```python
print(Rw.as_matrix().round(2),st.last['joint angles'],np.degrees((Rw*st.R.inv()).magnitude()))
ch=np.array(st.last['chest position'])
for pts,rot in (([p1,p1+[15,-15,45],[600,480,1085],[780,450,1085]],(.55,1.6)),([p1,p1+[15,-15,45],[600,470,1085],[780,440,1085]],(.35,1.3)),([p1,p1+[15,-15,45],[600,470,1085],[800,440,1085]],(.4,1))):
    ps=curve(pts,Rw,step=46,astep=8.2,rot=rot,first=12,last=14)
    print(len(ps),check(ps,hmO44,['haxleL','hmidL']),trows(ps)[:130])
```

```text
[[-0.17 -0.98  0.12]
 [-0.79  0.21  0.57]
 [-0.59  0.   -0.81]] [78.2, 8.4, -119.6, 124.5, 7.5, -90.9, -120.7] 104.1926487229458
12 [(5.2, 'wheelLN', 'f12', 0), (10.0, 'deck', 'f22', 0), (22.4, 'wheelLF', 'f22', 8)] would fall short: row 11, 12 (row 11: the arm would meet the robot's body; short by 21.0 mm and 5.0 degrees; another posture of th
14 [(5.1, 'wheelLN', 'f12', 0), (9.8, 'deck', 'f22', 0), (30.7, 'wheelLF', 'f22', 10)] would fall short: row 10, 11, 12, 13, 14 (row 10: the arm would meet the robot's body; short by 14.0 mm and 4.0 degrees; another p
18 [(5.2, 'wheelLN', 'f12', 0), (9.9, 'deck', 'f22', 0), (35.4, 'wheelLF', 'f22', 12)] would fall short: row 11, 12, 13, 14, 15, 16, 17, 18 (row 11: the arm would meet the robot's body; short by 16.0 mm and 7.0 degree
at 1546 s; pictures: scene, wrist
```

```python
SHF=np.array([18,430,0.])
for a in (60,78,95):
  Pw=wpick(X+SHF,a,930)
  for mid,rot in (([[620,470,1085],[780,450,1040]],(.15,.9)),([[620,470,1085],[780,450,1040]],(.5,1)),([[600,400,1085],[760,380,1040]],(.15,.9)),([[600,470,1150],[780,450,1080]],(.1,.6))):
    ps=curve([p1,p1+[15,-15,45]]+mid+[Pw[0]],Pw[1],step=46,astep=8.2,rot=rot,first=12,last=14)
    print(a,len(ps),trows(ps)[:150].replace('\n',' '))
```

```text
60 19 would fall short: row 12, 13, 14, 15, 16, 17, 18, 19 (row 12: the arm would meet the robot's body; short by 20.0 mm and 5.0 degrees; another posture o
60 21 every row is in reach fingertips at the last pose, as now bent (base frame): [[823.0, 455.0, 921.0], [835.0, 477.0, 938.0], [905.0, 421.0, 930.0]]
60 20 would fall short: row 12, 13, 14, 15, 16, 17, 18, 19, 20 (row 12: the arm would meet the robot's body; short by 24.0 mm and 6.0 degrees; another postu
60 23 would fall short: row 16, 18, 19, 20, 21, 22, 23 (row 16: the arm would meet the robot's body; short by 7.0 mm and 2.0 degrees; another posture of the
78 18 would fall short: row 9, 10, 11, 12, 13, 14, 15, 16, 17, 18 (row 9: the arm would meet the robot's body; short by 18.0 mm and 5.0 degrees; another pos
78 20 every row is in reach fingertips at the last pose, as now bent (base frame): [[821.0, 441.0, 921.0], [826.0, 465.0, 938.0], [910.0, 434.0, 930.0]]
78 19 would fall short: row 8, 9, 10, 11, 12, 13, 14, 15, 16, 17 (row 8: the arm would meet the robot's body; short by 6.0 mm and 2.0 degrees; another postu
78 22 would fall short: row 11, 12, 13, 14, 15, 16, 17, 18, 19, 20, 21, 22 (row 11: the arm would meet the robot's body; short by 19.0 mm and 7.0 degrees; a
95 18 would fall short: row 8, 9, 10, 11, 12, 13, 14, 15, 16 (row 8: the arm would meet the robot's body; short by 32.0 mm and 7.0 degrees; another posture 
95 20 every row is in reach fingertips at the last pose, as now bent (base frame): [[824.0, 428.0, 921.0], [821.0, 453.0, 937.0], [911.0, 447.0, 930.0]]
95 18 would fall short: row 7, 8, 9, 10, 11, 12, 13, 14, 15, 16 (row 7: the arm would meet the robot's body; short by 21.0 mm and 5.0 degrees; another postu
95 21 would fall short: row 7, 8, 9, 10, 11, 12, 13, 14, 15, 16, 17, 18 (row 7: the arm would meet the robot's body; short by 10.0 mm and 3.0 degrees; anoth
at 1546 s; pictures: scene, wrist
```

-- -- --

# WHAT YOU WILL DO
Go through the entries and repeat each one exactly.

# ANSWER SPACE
```python
print(Rw.as_matrix().round(2),st.last['joint angles'],np.degrees((Rw*st.R.inv()).magnitude()))
ch=np.array(st.last['chest position'])
for pts,rot in (([p1,p1+[15,-15,45],[600,480,1085],[780,450,1085]],(.55,1.6)),([p1,p1+[15,-15,45],[600,470,1085],[780,440,1085]],(.35,1.3)),([p1,p1+[15,-15,45],[600,470,1085],[800,440,1085]],(.4,1))):
    ps=curve(pts,Rw,step=46,astep=8.2,rot=rot,first=12,last=14)
    print(len(ps),check(ps,hmO44,['haxleL','hmidL']),trows(ps)[:130])
```

```text
[[-0.17 -0.98  0.12]
 [-0.79  0.21  0.57]
 [-0.59  0.   -0.81]] [78.2, 8.4, -119.6, 124.5, 7.5, -90.9, -120.7] 104.1926487229458
12 [(5.2, 'wheelLN', 'f12', 0), (10.0, 'deck', 'f22', 0), (22.4, 'wheelLF', 'f22', 8)] would fall short: row 11, 12 (row 11: the arm would meet the robot's body; short by 21.0 mm and 5.0 degrees; another posture of th
14 [(5.1, 'wheelLN', 'f12', 0), (9.8, 'deck', 'f22', 0), (30.7, 'wheelLF', 'f22', 10)] would fall short: row 10, 11, 12, 13, 14 (row 10: the arm would meet the robot's body; short by 14.0 mm and 4.0 degrees; another p
18 [(5.2, 'wheelLN', 'f12', 0), (9.9, 'deck', 'f22', 0), (35.4, 'wheelLF', 'f22', 12)] would fall short: row 11, 12, 13, 14, 15, 16, 17, 18 (row 11: the arm would meet the robot's body; short by 16.0 mm and 7.0 degree
at 1546 s; pictures: scene, wrist
```

```python
SHF=np.array([18,430,0.])
for a in (60,78,95):
  Pw=wpick(X+SHF,a,930)
  for mid,rot in (([[620,470,1085],[780,450,1040]],(.15,.9)),([[620,470,1085],[780,450,1040]],(.5,1)),([[600,400,1085],[760,380,1040]],(.15,.9)),([[600,470,1150],[780,450,1080]],(.1,.6))):
    ps=curve([p1,p1+[15,-15,45]]+mid+[Pw[0]],Pw[1],step=46,astep=8.2,rot=rot,first=12,last=14)
    print(a,len(ps),trows(ps)[:150].replace('\n',' '))
```

```text
60 19 would fall short: row 12, 13, 14, 15, 16, 17, 18, 19 (row 12: the arm would meet the robot's body; short by 20.0 mm and 5.0 degrees; another posture o
60 21 every row is in reach fingertips at the last pose, as now bent (base frame): [[823.0, 455.0, 921.0], [835.0, 477.0, 938.0], [905.0, 421.0, 930.0]]
60 20 would fall short: row 12, 13, 14, 15, 16, 17, 18, 19, 20 (row 12: the arm would meet the robot's body; short by 24.0 mm and 6.0 degrees; another postu
60 23 would fall short: row 16, 18, 19, 20, 21, 22, 23 (row 16: the arm would meet the robot's body; short by 7.0 mm and 2.0 degrees; another posture of the
78 18 would fall short: row 9, 10, 11, 12, 13, 14, 15, 16, 17, 18 (row 9: the arm would meet the robot's body; short by 18.0 mm and 5.0 degrees; another pos
78 20 every row is in reach fingertips at the last pose, as now bent (base frame): [[821.0, 441.0, 921.0], [826.0, 465.0, 938.0], [910.0, 434.0, 930.0]]
78 19 would fall short: row 8, 9, 10, 11, 12, 13, 14, 15, 16, 17 (row 8: the arm would meet the robot's body; short by 6.0 mm and 2.0 degrees; another postu
78 22 would fall short: row 11, 12, 13, 14, 15, 16, 17, 18, 19, 20, 21, 22 (row 11: the arm would meet the robot's body; short by 19.0 mm and 7.0 degrees; a
95 18 would fall short: row 8, 9, 10, 11, 12, 13, 14, 15, 16 (row 8: the arm would meet the robot's body; short by 32.0 mm and 7.0 degrees; another posture 
95 20 every row is in reach fingertips at the last pose, as now bent (base frame): [[824.0, 428.0, 921.0], [821.0, 453.0, 937.0], [911.0, 447.0, 930.0]]
95 18 would fall short: row 7, 8, 9, 10, 11, 12, 13, 14, 15, 16 (row 7: the arm would meet the robot's body; short by 21.0 mm and 5.0 degrees; another postu
95 21 would fall short: row 7, 8, 9, 10, 11, 12, 13, 14, 15, 16, 17, 18 (row 7: the arm would meet the robot's body; short by 10.0 mm and 3.0 degrees; anoth
at 1546 s; pictures: scene, wrist
```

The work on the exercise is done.